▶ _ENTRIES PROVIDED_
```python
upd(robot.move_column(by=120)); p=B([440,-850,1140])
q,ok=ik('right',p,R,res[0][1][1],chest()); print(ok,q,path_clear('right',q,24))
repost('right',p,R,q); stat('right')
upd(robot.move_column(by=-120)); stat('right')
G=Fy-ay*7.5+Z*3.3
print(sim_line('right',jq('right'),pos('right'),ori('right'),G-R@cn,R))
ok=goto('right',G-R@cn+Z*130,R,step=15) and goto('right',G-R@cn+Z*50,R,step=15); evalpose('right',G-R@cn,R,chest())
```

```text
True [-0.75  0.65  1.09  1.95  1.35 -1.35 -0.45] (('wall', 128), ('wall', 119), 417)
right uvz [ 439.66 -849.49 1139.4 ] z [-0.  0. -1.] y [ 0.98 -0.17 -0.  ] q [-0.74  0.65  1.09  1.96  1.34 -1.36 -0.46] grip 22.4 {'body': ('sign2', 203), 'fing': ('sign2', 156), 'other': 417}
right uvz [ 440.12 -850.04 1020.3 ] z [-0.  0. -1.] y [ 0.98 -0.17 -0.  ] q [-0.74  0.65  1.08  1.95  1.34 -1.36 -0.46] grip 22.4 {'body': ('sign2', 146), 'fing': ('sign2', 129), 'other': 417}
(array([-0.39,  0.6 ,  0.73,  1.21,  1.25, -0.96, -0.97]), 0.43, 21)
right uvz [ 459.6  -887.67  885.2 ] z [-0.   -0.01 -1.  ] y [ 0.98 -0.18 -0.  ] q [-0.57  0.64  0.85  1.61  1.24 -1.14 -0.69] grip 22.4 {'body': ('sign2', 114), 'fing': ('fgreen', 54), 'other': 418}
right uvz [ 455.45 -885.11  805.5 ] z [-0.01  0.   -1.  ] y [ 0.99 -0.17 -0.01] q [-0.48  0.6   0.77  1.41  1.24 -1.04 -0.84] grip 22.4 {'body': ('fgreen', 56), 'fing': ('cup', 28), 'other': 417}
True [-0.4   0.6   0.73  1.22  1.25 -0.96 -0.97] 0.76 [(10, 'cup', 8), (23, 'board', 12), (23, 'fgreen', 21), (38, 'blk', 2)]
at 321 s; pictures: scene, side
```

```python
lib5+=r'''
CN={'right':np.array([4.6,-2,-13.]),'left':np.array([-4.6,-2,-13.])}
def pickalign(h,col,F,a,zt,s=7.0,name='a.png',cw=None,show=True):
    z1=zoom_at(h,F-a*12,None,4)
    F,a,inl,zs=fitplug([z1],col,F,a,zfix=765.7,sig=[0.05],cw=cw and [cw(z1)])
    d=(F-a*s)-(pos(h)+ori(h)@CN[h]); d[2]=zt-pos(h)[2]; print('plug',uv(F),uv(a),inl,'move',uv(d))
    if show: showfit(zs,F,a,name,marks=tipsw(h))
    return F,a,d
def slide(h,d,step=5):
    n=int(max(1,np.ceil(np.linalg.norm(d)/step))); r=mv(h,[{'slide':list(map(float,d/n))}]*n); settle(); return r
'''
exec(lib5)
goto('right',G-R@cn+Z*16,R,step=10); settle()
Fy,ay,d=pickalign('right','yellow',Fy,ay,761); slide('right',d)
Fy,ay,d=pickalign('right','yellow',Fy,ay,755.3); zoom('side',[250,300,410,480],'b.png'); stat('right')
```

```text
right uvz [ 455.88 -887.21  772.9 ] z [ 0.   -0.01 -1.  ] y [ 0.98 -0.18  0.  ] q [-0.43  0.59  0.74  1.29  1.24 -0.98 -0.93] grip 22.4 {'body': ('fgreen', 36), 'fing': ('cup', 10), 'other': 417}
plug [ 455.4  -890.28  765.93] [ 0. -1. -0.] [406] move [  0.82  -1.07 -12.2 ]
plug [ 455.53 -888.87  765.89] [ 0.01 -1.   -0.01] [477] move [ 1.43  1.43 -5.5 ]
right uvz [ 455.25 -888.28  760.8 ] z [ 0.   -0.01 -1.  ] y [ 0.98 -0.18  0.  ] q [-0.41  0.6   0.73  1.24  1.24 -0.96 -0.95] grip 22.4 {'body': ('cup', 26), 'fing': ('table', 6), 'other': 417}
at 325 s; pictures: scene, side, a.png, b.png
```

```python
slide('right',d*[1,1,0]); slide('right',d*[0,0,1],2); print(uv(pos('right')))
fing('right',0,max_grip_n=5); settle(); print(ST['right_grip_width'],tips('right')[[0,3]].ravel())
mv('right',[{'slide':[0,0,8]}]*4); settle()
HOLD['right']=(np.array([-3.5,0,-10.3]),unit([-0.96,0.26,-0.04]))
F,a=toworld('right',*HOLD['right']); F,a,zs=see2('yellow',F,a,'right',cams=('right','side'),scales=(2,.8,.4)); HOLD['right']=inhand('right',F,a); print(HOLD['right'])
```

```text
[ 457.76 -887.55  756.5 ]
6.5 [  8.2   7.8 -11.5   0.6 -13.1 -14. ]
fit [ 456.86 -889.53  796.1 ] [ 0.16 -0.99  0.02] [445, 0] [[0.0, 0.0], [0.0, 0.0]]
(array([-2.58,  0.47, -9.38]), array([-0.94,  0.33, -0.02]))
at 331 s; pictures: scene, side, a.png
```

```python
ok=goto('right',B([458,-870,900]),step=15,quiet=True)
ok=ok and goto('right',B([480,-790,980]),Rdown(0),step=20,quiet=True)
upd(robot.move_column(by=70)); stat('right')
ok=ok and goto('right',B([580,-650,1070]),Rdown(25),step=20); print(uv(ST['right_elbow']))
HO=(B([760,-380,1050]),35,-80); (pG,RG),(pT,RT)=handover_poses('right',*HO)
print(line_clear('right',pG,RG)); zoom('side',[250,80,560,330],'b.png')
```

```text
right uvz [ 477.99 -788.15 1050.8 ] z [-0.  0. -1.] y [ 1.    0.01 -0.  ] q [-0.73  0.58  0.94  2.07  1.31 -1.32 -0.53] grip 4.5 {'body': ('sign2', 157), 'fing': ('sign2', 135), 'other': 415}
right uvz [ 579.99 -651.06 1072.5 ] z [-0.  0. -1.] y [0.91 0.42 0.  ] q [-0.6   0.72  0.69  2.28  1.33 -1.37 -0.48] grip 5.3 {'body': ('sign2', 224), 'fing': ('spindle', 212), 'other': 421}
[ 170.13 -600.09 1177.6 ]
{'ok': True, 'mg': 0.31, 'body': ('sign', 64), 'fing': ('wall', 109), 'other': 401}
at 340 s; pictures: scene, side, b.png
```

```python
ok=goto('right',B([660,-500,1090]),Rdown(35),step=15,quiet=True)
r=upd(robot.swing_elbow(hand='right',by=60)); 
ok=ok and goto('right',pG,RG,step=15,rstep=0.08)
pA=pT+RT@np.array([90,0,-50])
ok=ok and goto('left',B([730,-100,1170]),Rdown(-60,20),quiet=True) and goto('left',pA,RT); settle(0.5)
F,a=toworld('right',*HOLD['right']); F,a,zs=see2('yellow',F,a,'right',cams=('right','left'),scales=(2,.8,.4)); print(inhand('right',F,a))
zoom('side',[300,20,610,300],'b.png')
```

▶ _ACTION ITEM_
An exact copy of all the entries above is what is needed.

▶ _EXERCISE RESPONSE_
```python
upd(robot.move_column(by=120)); p=B([440,-850,1140])
q,ok=ik('right',p,R,res[0][1][1],chest()); print(ok,q,path_clear('right',q,24))
repost('right',p,R,q); stat('right')
upd(robot.move_column(by=-120)); stat('right')
G=Fy-ay*7.5+Z*3.3
print(sim_line('right',jq('right'),pos('right'),ori('right'),G-R@cn,R))
ok=goto('right',G-R@cn+Z*130,R,step=15) and goto('right',G-R@cn+Z*50,R,step=15); evalpose('right',G-R@cn,R,chest())
```

```text
True [-0.75  0.65  1.09  1.95  1.35 -1.35 -0.45] (('wall', 128), ('wall', 119), 417)
right uvz [ 439.66 -849.49 1139.4 ] z [-0.  0. -1.] y [ 0.98 -0.17 -0.  ] q [-0.74  0.65  1.09  1.96  1.34 -1.36 -0.46] grip 22.4 {'body': ('sign2', 203), 'fing': ('sign2', 156), 'other': 417}
right uvz [ 440.12 -850.04 1020.3 ] z [-0.  0. -1.] y [ 0.98 -0.17 -0.  ] q [-0.74  0.65  1.08  1.95  1.34 -1.36 -0.46] grip 22.4 {'body': ('sign2', 146), 'fing': ('sign2', 129), 'other': 417}
(array([-0.39,  0.6 ,  0.73,  1.21,  1.25, -0.96, -0.97]), 0.43, 21)
right uvz [ 459.6  -887.67  885.2 ] z [-0.   -0.01 -1.  ] y [ 0.98 -0.18 -0.  ] q [-0.57  0.64  0.85  1.61  1.24 -1.14 -0.69] grip 22.4 {'body': ('sign2', 114), 'fing': ('fgreen', 54), 'other': 418}
right uvz [ 455.45 -885.11  805.5 ] z [-0.01  0.   -1.  ] y [ 0.99 -0.17 -0.01] q [-0.48  0.6   0.77  1.41  1.24 -1.04 -0.84] grip 22.4 {'body': ('fgreen', 56), 'fing': ('cup', 28), 'other': 417}
True [-0.4   0.6   0.73  1.22  1.25 -0.96 -0.97] 0.76 [(10, 'cup', 8), (23, 'board', 12), (23, 'fgreen', 21), (38, 'blk', 2)]
at 321 s; pictures: scene, side
```

```python
lib5+=r'''
CN={'right':np.array([4.6,-2,-13.]),'left':np.array([-4.6,-2,-13.])}
def pickalign(h,col,F,a,zt,s=7.0,name='a.png',cw=None,show=True):
    z1=zoom_at(h,F-a*12,None,4)
    F,a,inl,zs=fitplug([z1],col,F,a,zfix=765.7,sig=[0.05],cw=cw and [cw(z1)])
    d=(F-a*s)-(pos(h)+ori(h)@CN[h]); d[2]=zt-pos(h)[2]; print('plug',uv(F),uv(a),inl,'move',uv(d))
    if show: showfit(zs,F,a,name,marks=tipsw(h))
    return F,a,d
def slide(h,d,step=5):
    n=int(max(1,np.ceil(np.linalg.norm(d)/step))); r=mv(h,[{'slide':list(map(float,d/n))}]*n); settle(); return r
'''
exec(lib5)
goto('right',G-R@cn+Z*16,R,step=10); settle()
Fy,ay,d=pickalign('right','yellow',Fy,ay,761); slide('right',d)
Fy,ay,d=pickalign('right','yellow',Fy,ay,755.3); zoom('side',[250,300,410,480],'b.png'); stat('right')
```

```text
right uvz [ 455.88 -887.21  772.9 ] z [ 0.   -0.01 -1.  ] y [ 0.98 -0.18  0.  ] q [-0.43  0.59  0.74  1.29  1.24 -0.98 -0.93] grip 22.4 {'body': ('fgreen', 36), 'fing': ('cup', 10), 'other': 417}
plug [ 455.4  -890.28  765.93] [ 0. -1. -0.] [406] move [  0.82  -1.07 -12.2 ]
plug [ 455.53 -888.87  765.89] [ 0.01 -1.   -0.01] [477] move [ 1.43  1.43 -5.5 ]
right uvz [ 455.25 -888.28  760.8 ] z [ 0.   -0.01 -1.  ] y [ 0.98 -0.18  0.  ] q [-0.41  0.6   0.73  1.24  1.24 -0.96 -0.95] grip 22.4 {'body': ('cup', 26), 'fing': ('table', 6), 'other': 417}
at 325 s; pictures: scene, side, a.png, b.png
```

```python
slide('right',d*[1,1,0]); slide('right',d*[0,0,1],2); print(uv(pos('right')))
fing('right',0,max_grip_n=5); settle(); print(ST['right_grip_width'],tips('right')[[0,3]].ravel())
mv('right',[{'slide':[0,0,8]}]*4); settle()
HOLD['right']=(np.array([-3.5,0,-10.3]),unit([-0.96,0.26,-0.04]))
F,a=toworld('right',*HOLD['right']); F,a,zs=see2('yellow',F,a,'right',cams=('right','side'),scales=(2,.8,.4)); HOLD['right']=inhand('right',F,a); print(HOLD['right'])
```

```text
[ 457.76 -887.55  756.5 ]
6.5 [  8.2   7.8 -11.5   0.6 -13.1 -14. ]
fit [ 456.86 -889.53  796.1 ] [ 0.16 -0.99  0.02] [445, 0] [[0.0, 0.0], [0.0, 0.0]]
(array([-2.58,  0.47, -9.38]), array([-0.94,  0.33, -0.02]))
at 331 s; pictures: scene, side, a.png
```

```python
ok=goto('right',B([458,-870,900]),step=15,quiet=True)
ok=ok and goto('right',B([480,-790,980]),Rdown(0),step=20,quiet=True)
upd(robot.move_column(by=70)); stat('right')
ok=ok and goto('right',B([580,-650,1070]),Rdown(25),step=20); print(uv(ST['right_elbow']))
HO=(B([760,-380,1050]),35,-80); (pG,RG),(pT,RT)=handover_poses('right',*HO)
print(line_clear('right',pG,RG)); zoom('side',[250,80,560,330],'b.png')
```

```text
right uvz [ 477.99 -788.15 1050.8 ] z [-0.  0. -1.] y [ 1.    0.01 -0.  ] q [-0.73  0.58  0.94  2.07  1.31 -1.32 -0.53] grip 4.5 {'body': ('sign2', 157), 'fing': ('sign2', 135), 'other': 415}
right uvz [ 579.99 -651.06 1072.5 ] z [-0.  0. -1.] y [0.91 0.42 0.  ] q [-0.6   0.72  0.69  2.28  1.33 -1.37 -0.48] grip 5.3 {'body': ('sign2', 224), 'fing': ('spindle', 212), 'other': 421}
[ 170.13 -600.09 1177.6 ]
{'ok': True, 'mg': 0.31, 'body': ('sign', 64), 'fing': ('wall', 109), 'other': 401}
at 340 s; pictures: scene, side, b.png
```

```python
ok=goto('right',B([660,-500,1090]),Rdown(35),step=15,quiet=True)
r=upd(robot.swing_elbow(hand='right',by=60)); 
ok=ok and goto('right',pG,RG,step=15,rstep=0.08)
pA=pT+RT@np.array([90,0,-50])
ok=ok and goto('left',B([730,-100,1170]),Rdown(-60,20),quiet=True) and goto('left',pA,RT); settle(0.5)
F,a=toworld('right',*HOLD['right']); F,a,zs=see2('yellow',F,a,'right',cams=('right','left'),scales=(2,.8,.4)); print(inhand('right',F,a))
zoom('side',[300,20,610,300],'b.png')
```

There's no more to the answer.